Jerzu et il palazzo d’inverno en toile de fond

Il 25 Dicembre, la tradition voudrait que la famiglia se retrouve autour d’une table, LaCombe étant anti conventionnelle, elle se retrouva au pied de la falaise d’Arcadio, par 5°C et un vent d’ouest à décorner les bœufs. Après M.Tossina le 6a+ de refroidissement, à lutter contre l’onglée, nous prîmes place dans notre solarium de fortune constitué d’une dalle de calcaire, pour nous adonner à une autre activité : le bronzing, en doudoune s’il-vous-plaît. Un peu réchauffé, je pus alors goûter au potentiel de cette falaise avec quelques perles comme V.B 7a à l’arrache, Un panino e via en 7c et Nonnorock 7c+, que je me devais d’essayer pour remercier le Nonno de tous ses efforts. Des voies qui coûtent chères vue les conditions météo. Pour clore la journée, la caravane se mit en branle vers la très belle spiaggia osalla à quelques kilomètres qui fut le lieu d’un drame familial. En effet le Nonno, voulant sauver Manon d’une vague, lui sauta dessus pour qu’elle ne se mouille pas, mais dans son élan de bravoure il trébucha sur un basalte pour s’étaler de tout son long dans l’eau, Manon avec… Enfin plus de peur que de mal.

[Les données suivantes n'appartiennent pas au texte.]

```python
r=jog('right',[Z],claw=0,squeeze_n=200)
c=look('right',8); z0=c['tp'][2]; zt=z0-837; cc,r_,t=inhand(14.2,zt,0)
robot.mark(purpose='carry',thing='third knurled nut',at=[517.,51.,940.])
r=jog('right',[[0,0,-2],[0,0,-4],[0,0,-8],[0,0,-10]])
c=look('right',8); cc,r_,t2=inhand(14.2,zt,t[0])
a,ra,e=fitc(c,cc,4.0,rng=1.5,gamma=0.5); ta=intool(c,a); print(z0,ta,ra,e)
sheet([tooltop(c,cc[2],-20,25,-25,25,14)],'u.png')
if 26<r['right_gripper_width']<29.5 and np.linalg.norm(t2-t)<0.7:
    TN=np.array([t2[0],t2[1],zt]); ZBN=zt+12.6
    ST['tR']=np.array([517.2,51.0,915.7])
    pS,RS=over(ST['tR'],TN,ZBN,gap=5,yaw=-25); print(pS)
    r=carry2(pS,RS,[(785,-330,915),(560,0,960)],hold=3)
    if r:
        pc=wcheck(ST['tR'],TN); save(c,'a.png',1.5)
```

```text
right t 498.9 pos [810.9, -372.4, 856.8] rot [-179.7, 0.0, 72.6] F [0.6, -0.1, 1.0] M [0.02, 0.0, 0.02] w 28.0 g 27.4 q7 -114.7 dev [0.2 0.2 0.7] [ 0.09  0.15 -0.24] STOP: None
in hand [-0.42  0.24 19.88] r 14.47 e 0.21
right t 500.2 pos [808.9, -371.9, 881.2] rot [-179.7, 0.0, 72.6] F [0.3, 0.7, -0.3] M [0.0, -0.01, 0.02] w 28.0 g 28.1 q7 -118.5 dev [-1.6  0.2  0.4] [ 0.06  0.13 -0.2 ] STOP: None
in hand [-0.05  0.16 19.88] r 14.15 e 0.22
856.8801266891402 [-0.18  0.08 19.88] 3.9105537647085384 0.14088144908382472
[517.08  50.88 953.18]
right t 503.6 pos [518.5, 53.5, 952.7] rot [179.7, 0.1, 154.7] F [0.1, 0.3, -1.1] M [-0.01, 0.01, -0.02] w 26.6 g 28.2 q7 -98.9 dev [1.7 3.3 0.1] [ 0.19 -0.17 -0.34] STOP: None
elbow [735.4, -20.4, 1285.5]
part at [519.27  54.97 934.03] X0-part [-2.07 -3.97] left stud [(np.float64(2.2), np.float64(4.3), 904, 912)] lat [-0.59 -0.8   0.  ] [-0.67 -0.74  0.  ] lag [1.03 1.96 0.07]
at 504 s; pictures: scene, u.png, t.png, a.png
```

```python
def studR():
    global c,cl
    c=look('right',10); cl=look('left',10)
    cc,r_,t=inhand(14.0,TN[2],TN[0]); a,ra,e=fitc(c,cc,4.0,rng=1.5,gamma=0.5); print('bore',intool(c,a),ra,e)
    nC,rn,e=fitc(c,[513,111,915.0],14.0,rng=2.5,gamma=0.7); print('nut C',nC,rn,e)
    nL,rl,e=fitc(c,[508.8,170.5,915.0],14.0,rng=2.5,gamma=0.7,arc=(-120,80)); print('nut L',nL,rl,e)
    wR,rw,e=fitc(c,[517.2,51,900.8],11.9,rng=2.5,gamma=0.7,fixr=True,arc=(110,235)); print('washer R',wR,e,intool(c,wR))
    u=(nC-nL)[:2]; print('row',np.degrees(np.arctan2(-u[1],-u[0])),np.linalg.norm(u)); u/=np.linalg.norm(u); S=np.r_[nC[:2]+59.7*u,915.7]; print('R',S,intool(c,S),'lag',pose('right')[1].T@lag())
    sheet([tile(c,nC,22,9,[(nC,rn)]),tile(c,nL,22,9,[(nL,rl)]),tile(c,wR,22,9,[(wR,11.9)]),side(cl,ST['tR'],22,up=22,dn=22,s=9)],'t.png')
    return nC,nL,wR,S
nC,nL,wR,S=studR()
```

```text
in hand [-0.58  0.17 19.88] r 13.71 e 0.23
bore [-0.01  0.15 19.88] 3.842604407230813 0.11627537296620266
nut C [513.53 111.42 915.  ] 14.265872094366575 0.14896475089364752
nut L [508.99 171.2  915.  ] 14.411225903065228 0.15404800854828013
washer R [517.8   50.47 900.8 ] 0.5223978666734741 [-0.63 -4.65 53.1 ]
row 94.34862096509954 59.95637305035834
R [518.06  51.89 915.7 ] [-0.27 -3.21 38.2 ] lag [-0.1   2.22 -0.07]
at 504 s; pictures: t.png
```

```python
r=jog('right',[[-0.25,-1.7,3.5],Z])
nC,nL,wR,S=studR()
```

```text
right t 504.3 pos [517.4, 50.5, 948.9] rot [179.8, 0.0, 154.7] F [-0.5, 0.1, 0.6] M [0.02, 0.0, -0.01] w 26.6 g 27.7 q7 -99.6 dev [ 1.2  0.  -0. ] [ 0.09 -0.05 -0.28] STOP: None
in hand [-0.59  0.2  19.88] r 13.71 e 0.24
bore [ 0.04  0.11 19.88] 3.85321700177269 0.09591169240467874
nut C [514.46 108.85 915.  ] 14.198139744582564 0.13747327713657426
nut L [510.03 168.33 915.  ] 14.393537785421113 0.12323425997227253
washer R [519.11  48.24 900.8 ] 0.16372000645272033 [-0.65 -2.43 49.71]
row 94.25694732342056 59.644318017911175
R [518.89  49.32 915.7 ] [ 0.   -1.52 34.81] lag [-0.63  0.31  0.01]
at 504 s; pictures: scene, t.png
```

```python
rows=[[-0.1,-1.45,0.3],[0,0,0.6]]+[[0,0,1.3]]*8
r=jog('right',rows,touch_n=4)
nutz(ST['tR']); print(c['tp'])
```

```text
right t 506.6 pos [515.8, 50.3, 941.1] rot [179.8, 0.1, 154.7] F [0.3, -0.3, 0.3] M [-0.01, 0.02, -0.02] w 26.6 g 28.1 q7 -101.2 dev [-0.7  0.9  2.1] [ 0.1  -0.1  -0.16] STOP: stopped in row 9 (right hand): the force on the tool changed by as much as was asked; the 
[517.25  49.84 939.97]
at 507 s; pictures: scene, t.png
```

Le secteur aux voies majeures.

Et puis le dernier jour arriva avec son lot de tâches ingrates : nettoyage, course de souvenirs, route, encore de la route, photos souvenirs, route… On fit néanmoins un petit crochet par capo testa, la pointe nord de la Sardaigne afin de contempler les bouches de Bonifacio et ce paysage magnifique, prolongement des îles Lavezzi, où l’escalade n’est pas interdite ! Encore une formidable aire de jeu pour les bloqueurs. Sardaigne 2010 : objectifs atteints avec quatre jours de grimpe et quelques croix sympas mais surtout chaleur et dépaysement total sur cette belle île qui n’a rien à envier à sa voisine Corse.